Jehovah Tsidkenu, by Robert Murray M'Cheyne

My mother recently discovered a powerful poem by Robert Murray M'Cheyne, the Scottish pastor who accomplished more before he died at age 29 than most men do in a full lifetime.

To understand the poem, you need to know that the key phrase, Jehovah Tsidkenu, is Hebrew for "The Lord Our Righteousness". It refers to how, through Jesus, God credits His people with righteousness, a righteousness they did not earn or deserve.
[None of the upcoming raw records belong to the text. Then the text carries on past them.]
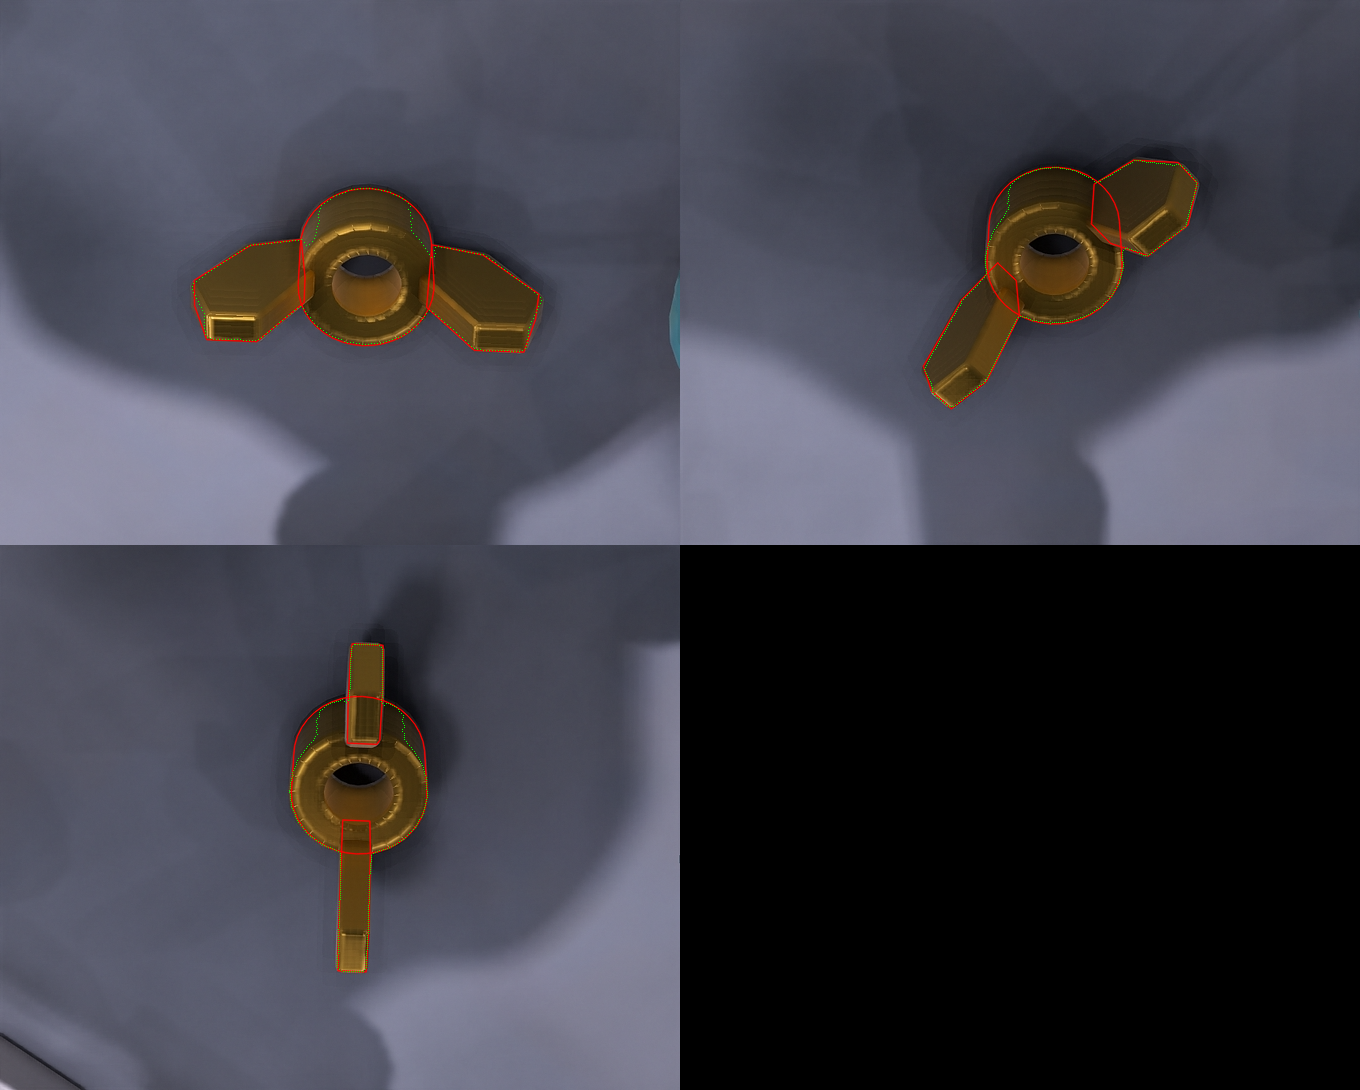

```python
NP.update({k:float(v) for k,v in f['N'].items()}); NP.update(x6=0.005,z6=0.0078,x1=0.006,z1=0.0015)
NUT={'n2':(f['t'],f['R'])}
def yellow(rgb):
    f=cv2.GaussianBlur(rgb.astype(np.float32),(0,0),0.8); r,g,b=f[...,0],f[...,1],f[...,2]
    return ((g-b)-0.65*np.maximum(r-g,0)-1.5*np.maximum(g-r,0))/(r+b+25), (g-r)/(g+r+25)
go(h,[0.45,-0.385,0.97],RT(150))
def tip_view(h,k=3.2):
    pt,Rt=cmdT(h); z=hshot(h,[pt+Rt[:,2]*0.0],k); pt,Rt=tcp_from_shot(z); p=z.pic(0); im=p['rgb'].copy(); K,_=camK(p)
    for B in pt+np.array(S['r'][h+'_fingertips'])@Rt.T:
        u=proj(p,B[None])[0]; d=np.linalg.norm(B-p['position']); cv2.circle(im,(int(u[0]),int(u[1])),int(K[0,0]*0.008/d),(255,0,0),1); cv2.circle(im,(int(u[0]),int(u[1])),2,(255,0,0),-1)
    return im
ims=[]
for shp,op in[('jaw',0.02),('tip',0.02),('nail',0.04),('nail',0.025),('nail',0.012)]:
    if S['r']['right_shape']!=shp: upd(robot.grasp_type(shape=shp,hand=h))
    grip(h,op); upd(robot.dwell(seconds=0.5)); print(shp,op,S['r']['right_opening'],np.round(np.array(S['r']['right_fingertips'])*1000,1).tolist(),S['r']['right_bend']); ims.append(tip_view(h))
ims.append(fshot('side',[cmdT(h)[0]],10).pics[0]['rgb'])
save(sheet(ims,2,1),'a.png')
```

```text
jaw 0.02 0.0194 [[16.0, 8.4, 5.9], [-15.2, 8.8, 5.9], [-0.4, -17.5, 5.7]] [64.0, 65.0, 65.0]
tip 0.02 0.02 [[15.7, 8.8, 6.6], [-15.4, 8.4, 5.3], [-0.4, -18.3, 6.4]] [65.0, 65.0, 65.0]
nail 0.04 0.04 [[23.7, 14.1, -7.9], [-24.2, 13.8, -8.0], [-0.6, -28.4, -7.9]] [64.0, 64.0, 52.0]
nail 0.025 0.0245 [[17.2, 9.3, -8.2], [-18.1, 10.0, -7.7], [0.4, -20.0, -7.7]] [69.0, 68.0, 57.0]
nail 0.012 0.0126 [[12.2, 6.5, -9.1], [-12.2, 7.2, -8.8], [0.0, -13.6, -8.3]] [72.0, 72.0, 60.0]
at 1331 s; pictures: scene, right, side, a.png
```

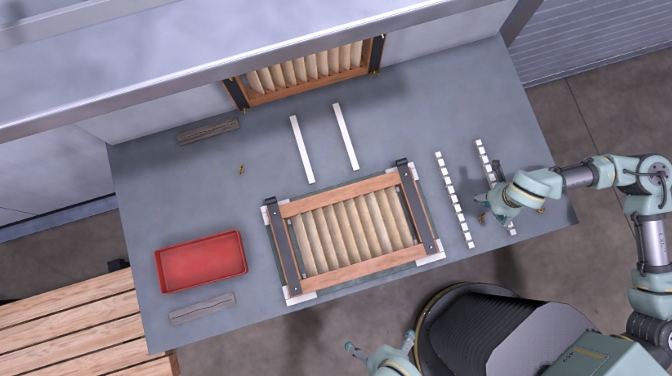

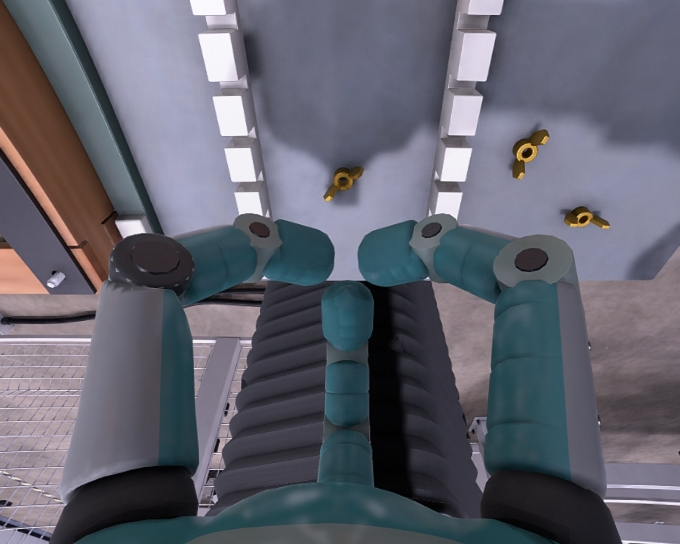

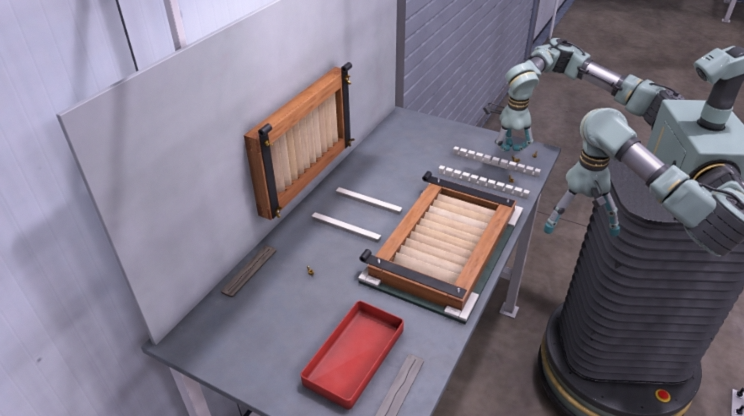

I once was a stranger to grace and to God,
I knew not my danger, and felt not my load;
Though friends spoke in rapture of Christ on the tree,
Jehovah Tsidkenu was nothing to me.

I oft read with pleasure, to sooth or engage,
Isaiah´s wild measure and John´s simple page;
But e´en when they pictured the blood sprinkled tree
Jehovah Tsidkenu seemed nothing to me.

Like tears from the daughters of Zion that roll,
I wept when the waters went over His soul;
Yet thought not that my sins had nailed to the tree
Jehovah Tsidkenu twas nothing to me.

When free grace awoke me, by light from on high,
Then legal fears shook me, I trembled to die;
No refuge, no safety in self could I see
Jehovah Tsidkenu my Saviour must be.

My terrors all vanished before the sweet name;
My guilty fears banished, with boldness I came
To drink at the fountain, life giving and free
Jehovah Tsidkenu is all things to me.

Jehovah Tsidkenu! my treasure and boast,
Jehovah Tsidkenu! I ne´er can be lost;
In thee I shall conquer by flood and by field,
My cable, my anchor, my breast-plate and shield!

Even treading the valley, the shadow of death,
This "watchword" shall rally my faltering breath;
For while from life´s fever my God sets me free,
Jehovah Tsidkenu, my death song shall be.
 If you'd like to try singing this poem, it can be sung to the tune Gordon, which is most famously sung to "My Jesus I Love Thee".